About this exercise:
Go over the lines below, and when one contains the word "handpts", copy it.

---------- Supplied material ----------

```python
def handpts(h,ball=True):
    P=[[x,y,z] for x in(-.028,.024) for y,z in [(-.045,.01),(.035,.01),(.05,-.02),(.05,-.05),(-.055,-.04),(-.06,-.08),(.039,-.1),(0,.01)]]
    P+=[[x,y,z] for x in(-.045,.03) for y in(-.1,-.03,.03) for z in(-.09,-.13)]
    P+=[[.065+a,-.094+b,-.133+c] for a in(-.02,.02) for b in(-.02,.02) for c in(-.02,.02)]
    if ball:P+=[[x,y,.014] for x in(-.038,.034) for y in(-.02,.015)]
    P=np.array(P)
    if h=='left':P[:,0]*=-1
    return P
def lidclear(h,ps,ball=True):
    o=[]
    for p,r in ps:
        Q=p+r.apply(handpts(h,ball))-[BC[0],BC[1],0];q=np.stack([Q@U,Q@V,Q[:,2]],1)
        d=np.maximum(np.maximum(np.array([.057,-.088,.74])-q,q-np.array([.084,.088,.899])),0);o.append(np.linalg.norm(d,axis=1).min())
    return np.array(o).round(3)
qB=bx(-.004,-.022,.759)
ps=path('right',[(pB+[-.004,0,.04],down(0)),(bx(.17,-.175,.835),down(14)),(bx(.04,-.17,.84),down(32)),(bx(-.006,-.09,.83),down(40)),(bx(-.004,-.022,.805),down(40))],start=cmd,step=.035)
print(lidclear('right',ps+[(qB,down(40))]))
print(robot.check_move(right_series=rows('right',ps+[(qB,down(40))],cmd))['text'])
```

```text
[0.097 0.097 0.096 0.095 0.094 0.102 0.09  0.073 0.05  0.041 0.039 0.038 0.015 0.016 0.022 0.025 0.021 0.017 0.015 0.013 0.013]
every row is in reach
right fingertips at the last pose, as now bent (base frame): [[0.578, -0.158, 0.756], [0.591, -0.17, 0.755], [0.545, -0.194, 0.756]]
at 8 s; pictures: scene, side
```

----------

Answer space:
def handpts(h,ball=True):
        Q=p+r.apply(handpts(h,ball))-[BC[0],BC[1],0];q=np.stack([Q@U,Q@V,Q[:,2]],1)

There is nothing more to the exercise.